Children at all times remain gullible and naive. They find it difficult to distinguish between a truly "good" and "evil" person. For this, they have a single, but very unreliable criterion - a smile: the baby perceives a smiling person as kind. Unfortunately, adults are well aware that this is not always the case. In order to protect children from violence until they have the appropriate experience, parents need to teach them one simple truth: there are good people, and there are bad people, from whom you need to stay away.
When you read a book with your child or watch a cartoon, focus his attention on the fact that in life, as in any fairy tale, there is also good and evil, give simple examples.
Establish strict rules about strangers and enforce them. First of all, clearly define the border between "friend and foe". Explain to your child that a stranger is any stranger.

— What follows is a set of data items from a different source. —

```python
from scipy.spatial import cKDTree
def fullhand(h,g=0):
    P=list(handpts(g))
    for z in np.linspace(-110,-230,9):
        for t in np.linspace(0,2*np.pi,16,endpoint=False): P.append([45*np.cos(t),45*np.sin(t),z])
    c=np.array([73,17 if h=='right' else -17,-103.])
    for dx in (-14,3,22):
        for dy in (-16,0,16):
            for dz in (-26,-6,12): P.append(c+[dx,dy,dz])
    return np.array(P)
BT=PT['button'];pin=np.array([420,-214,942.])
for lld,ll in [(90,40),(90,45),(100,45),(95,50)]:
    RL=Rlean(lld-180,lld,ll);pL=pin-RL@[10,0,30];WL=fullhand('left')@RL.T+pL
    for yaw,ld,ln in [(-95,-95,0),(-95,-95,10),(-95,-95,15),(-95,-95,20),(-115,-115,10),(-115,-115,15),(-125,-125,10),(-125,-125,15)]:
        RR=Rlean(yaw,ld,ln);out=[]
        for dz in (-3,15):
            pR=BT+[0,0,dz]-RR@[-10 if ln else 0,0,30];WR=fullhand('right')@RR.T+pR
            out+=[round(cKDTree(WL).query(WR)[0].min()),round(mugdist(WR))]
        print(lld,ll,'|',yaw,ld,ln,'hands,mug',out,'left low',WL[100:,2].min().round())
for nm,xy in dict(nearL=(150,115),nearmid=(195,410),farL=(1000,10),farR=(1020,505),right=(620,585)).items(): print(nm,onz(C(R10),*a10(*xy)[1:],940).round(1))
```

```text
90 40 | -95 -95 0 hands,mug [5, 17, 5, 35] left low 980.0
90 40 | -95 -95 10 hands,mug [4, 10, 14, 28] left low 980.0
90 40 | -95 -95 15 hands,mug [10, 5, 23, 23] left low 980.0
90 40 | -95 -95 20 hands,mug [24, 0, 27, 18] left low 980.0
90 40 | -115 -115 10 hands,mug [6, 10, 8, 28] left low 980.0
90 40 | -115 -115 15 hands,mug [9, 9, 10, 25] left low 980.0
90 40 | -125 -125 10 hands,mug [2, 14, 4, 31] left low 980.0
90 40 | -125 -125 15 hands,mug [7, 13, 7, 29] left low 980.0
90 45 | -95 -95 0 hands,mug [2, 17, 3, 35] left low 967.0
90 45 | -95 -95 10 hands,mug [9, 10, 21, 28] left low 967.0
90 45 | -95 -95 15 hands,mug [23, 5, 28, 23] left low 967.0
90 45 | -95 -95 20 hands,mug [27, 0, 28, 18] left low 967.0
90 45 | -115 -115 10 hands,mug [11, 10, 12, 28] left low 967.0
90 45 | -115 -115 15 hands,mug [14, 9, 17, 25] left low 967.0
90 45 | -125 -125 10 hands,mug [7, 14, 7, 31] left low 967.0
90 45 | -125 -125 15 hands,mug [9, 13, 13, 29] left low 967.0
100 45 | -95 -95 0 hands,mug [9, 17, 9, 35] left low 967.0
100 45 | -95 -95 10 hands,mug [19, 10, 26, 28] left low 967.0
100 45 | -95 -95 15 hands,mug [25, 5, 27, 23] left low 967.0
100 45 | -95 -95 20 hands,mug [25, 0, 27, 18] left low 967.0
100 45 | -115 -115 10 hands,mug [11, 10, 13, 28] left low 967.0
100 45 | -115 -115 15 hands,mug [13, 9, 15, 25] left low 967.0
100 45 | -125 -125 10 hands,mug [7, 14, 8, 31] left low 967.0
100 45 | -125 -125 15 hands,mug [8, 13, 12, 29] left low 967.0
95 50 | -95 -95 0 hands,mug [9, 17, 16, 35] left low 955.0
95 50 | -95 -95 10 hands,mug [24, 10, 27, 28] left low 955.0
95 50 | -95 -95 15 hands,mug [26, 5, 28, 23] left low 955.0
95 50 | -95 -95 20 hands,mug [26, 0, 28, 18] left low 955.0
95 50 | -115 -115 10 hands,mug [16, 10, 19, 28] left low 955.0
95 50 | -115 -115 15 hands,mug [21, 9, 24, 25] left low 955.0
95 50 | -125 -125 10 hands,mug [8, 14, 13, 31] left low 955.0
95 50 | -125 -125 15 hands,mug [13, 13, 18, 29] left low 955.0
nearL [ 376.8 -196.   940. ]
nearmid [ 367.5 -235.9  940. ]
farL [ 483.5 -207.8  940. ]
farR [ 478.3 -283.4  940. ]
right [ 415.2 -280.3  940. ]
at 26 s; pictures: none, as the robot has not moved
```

It doesn't matter who he thinks he is and how he behaves.
Discuss the second rule: before communicating with a stranger, you need to ask permission from loved ones. Mark a clear circle of faces - mom, dad, grandmother, etc. Strictly enforce this rule. Even if an old school friend comes to you, whom you have not seen for many years, and your little one sees him for the first time, make sure that the child asks permission before accepting a gift or going with him for ice cream. It doesn't matter that you trust a friend, but without such consistency in the requirements, the baby will not perceive this as a real rule.
Teach your child a simple but key phrase: "I don't know you, you are not my mom (dad)." Even if you bring up politeness and goodwill in a child, explain that he has the right to refuse any adult, especially a stranger.
Explain to the child, leaving him at home alone, that the door should not be opened by anyone except mom, dad, grandfather (clearly indicate the circle of faces). You can teach him, in case someone knocks and asks the parents, to answer that dad cannot come up yet, because he is sleeping or busy, etc.
Determine and discuss with your child all possible boundaries of danger. For example, you cannot go with a stranger, no matter what he offers: candy, ride a carousel, see kittens, go to meet mom, etc. This means that any stranger with any suggestions and requests must be refused before receiving permission from mom or dad.
When your child is 6-7 years old, start teaching him to understand people, passing on your own experience. Discuss situations from life, analyze the heroes of children's films and works. As the baby grows up, he accumulates his own life experience, gradually abandon rigid rules, replacing them with more flexible ones.